Hi, Thanks for you nice work in CVPR 2019. It's really interesting and provides strong results. However, I found the adversarial example generation process is not clearly described in both paper and the released code. I'm really curious about the following question: In the considered threat model, does the attack know you use ComDefend? In other words, when generating BIM and CW adv examples, do you attack the full end-to-end differentiable system (ComCNN+RecCNN+classifier), or just attack the pre-trained image classifier? Answer to this question would lead to two subtle different possibilities:

  1. If attacking the full system only decreases the accuracy to about 40% on ImageNet (l-infinity, eps=16) as reported in the paper, then the proposed system basically obtains the best white-box adversarial robustness (or slightly worse than [1]) to my best knowledge.
  2. If only the image classifier is attacked during evaluation, then there is actually no empirical results of ComDefend on white-box attacks. Carlini et.al [2,3,4] already breaks many defense methods which rely on the gradient masking effects. These methods seem to be robust on the black-box setting, but got 0% acc after appropriate BPDA attack under the white-box setting.

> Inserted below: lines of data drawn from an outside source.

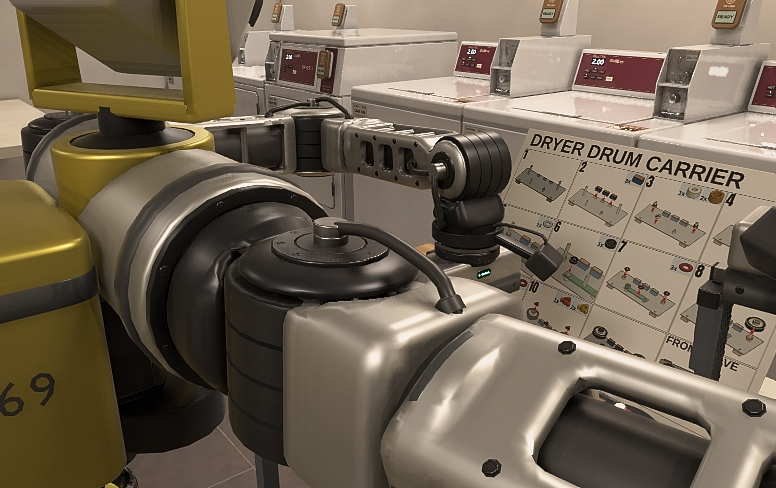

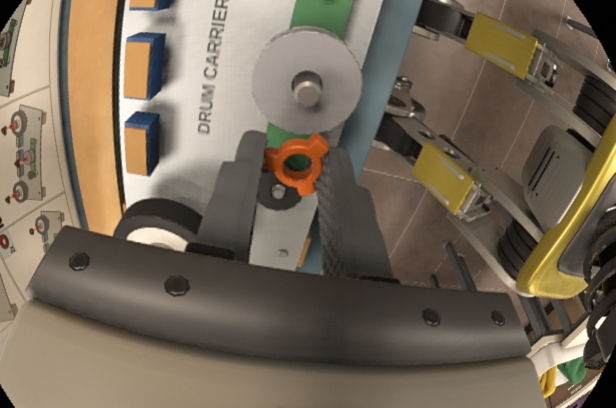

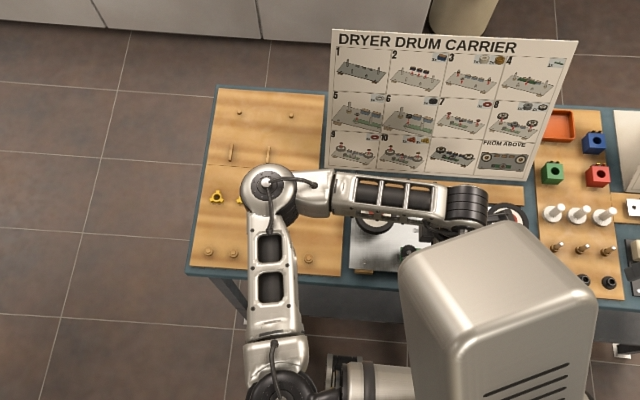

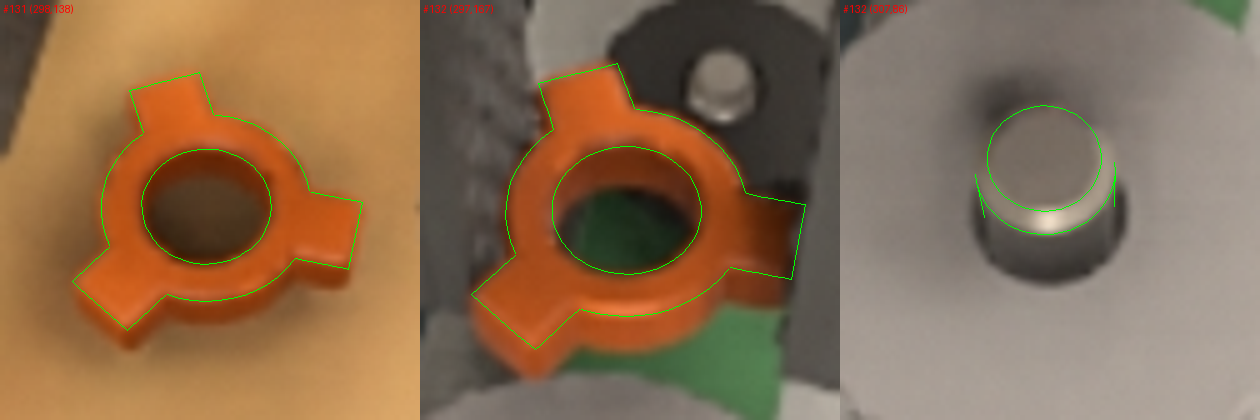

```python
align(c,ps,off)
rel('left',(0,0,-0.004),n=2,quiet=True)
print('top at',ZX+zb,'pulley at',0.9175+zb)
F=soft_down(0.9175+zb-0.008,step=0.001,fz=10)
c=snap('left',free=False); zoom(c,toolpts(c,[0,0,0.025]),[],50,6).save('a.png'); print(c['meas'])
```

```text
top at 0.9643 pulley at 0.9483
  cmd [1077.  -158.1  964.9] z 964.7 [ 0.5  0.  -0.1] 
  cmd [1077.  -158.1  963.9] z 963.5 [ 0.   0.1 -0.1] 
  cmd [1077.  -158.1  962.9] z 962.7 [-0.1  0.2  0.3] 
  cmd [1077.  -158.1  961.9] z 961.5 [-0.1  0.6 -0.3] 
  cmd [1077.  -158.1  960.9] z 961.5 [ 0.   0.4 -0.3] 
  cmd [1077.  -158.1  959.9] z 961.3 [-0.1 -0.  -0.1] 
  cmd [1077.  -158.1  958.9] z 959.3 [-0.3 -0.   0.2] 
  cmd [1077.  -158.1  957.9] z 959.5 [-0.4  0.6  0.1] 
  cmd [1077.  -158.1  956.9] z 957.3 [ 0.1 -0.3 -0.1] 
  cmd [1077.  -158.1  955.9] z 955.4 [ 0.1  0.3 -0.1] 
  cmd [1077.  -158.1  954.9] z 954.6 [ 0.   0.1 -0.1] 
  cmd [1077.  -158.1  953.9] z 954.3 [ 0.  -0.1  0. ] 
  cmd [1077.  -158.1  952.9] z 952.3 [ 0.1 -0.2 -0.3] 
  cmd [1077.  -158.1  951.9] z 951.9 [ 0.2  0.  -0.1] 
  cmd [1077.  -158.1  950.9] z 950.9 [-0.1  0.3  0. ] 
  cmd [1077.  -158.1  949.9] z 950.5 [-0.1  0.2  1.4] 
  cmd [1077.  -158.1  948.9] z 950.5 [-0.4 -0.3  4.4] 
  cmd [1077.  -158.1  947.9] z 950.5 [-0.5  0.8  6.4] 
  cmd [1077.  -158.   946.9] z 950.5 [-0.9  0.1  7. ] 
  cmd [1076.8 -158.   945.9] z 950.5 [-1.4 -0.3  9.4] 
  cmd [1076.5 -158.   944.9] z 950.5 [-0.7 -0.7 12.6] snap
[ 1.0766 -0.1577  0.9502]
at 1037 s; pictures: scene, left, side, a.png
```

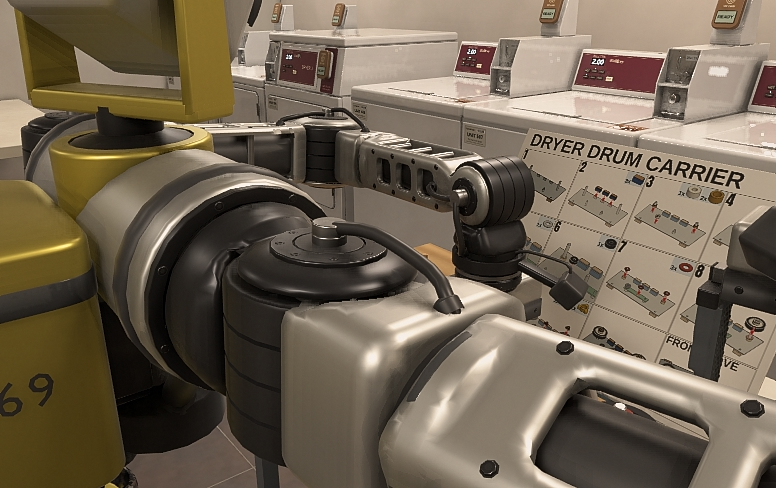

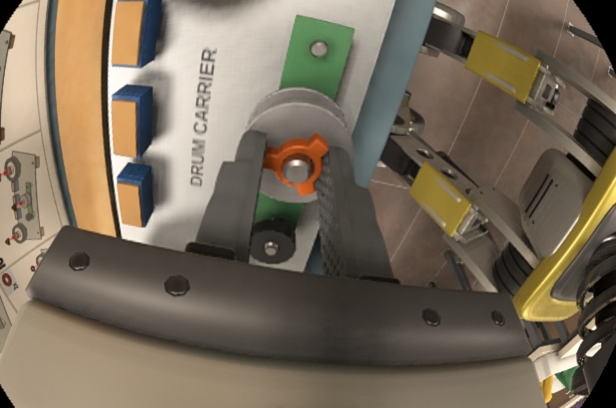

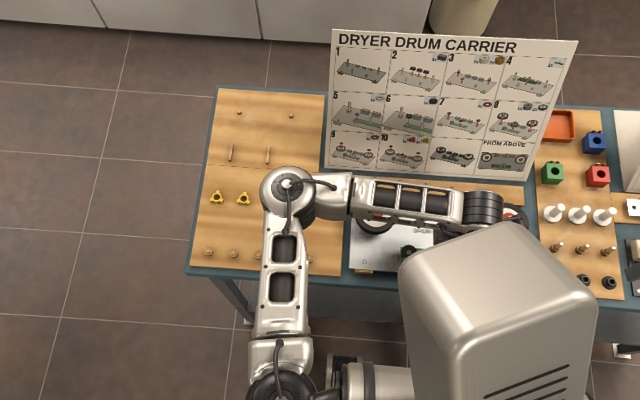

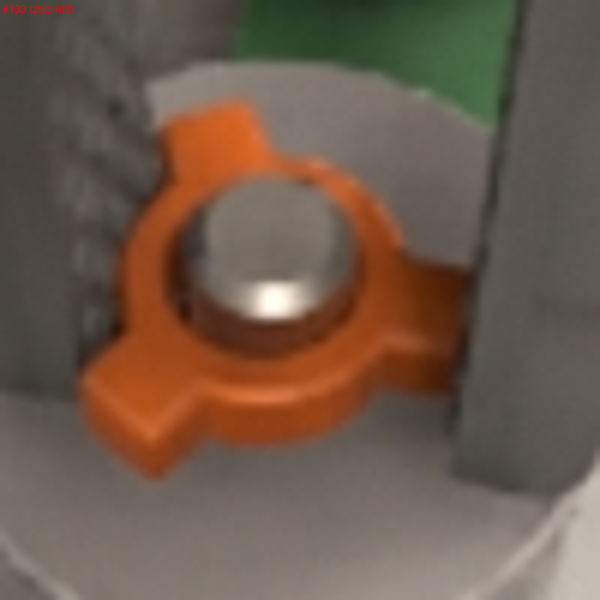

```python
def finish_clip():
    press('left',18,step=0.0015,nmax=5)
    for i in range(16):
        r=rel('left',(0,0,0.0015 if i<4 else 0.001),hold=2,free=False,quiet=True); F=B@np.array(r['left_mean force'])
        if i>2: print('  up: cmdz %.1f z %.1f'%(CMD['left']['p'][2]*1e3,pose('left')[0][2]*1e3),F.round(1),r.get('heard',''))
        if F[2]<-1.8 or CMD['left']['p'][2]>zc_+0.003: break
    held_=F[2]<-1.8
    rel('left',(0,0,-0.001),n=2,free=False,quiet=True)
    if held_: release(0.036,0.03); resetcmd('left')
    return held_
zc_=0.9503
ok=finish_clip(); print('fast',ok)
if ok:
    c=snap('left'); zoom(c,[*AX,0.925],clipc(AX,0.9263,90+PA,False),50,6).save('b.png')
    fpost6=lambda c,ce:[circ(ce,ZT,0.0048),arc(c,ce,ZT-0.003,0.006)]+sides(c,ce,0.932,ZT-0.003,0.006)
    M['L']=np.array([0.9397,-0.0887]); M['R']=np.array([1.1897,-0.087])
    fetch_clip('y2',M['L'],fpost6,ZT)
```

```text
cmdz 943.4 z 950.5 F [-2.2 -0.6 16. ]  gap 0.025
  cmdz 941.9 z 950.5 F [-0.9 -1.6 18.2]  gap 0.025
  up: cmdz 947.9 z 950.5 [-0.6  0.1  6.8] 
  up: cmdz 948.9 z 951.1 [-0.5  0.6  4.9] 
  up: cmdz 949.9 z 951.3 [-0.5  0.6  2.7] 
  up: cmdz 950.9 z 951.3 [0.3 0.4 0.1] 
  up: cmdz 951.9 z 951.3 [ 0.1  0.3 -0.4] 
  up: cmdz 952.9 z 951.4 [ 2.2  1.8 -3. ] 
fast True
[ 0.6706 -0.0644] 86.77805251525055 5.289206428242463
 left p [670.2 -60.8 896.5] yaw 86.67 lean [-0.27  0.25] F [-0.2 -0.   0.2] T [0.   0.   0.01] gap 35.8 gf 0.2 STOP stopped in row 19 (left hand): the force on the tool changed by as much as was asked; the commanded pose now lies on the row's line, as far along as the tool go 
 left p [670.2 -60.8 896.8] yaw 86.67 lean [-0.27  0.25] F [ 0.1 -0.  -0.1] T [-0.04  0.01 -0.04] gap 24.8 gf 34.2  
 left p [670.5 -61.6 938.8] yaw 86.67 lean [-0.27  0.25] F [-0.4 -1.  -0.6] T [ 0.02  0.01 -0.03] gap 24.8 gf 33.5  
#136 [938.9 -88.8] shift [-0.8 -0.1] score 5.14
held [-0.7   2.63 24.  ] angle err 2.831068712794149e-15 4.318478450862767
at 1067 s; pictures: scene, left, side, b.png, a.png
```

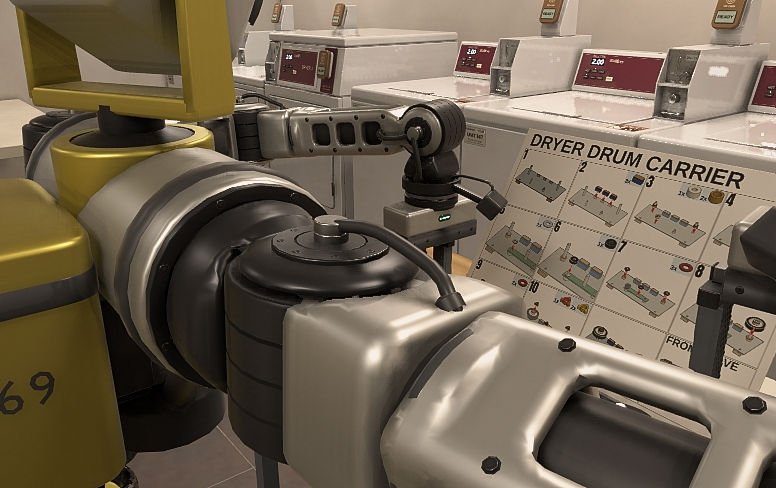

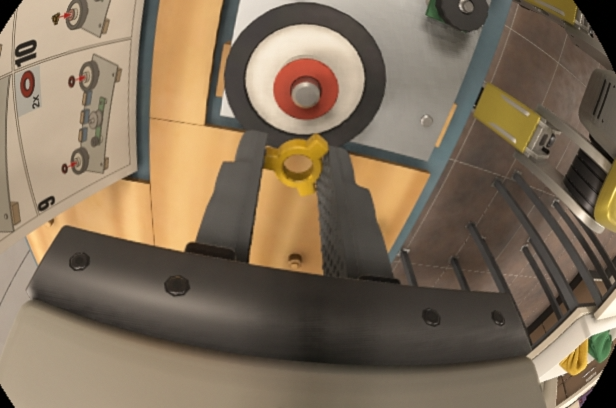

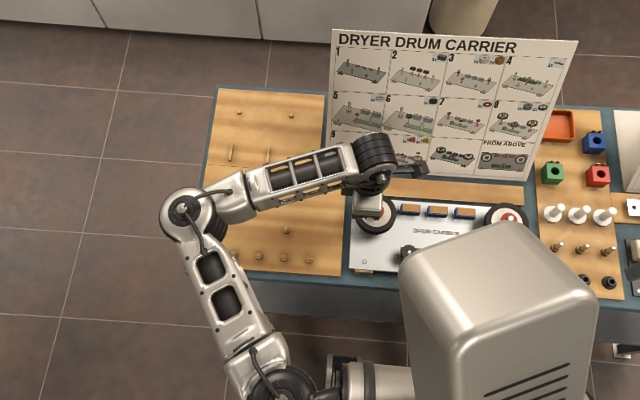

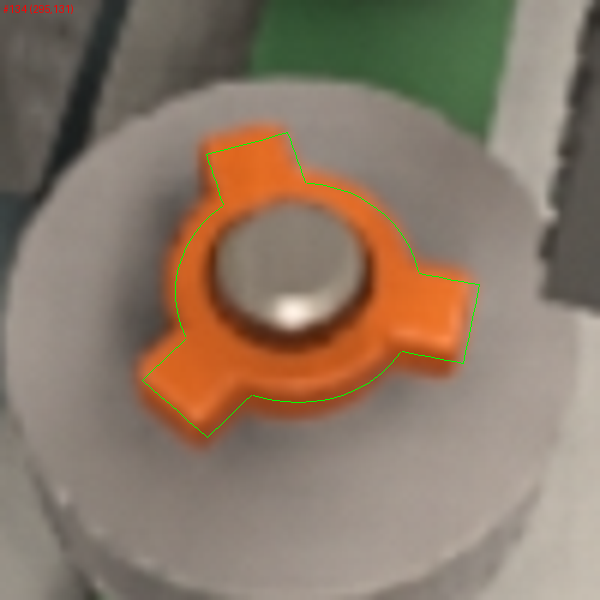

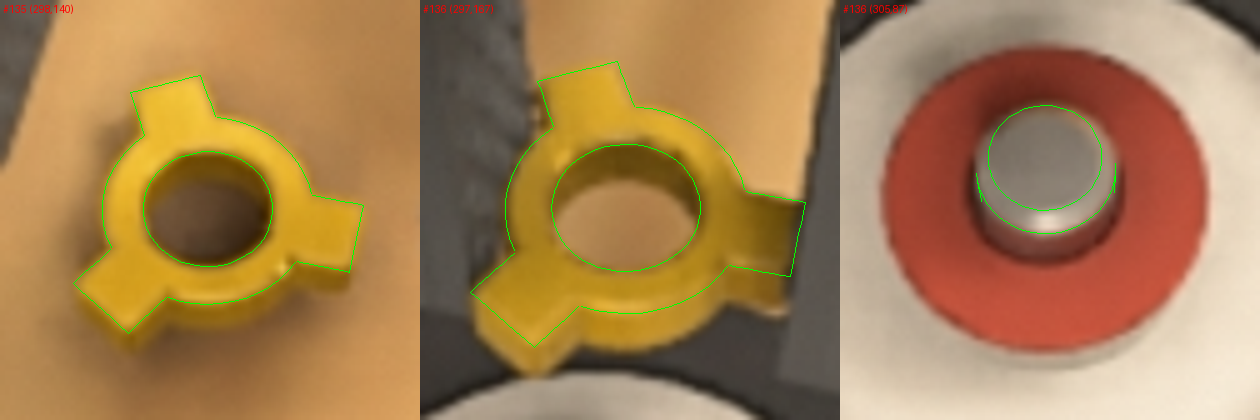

[1] Xie, Cihang, et al. "Feature denoising for improving adversarial robustness." CVPR, 2019 [2] Athalye, Anish, Nicholas Carlini, and David Wagner. "Obfuscated Gradients Give a False Sense of Security: Circumventing Defenses to Adversarial Examples." ICML, 2018 [3] Carlini, Nicholas. "Is AmI (Attacks Meet Interpretability) Robust to Adversarial Examples?." arXiv preprint arXiv:1902.02322 (2019). [4] Carlini, Nicholas, and David Wagner. "Defensive distillation is not robust to adversarial examples." arXiv preprint arXiv:1607.04311 (2016).

If attacking the full system, I think the results will be completely different, especially by PGD attack.

As I have said when we attack the full end-to-end system, there would be a gradient explosion phenomenon. In my opinion, the essence of compression is to reduce the size of the counter-subspace. Specifically, it will offset the direction of the adversarial sample toward the clean sample. Of course, there are also adversarial examples in the compression space, so you can definitely find the adversarial examples with PGD. However, the adversarial examples at this time may have a large gap with the clean image, such as the noise is obvious.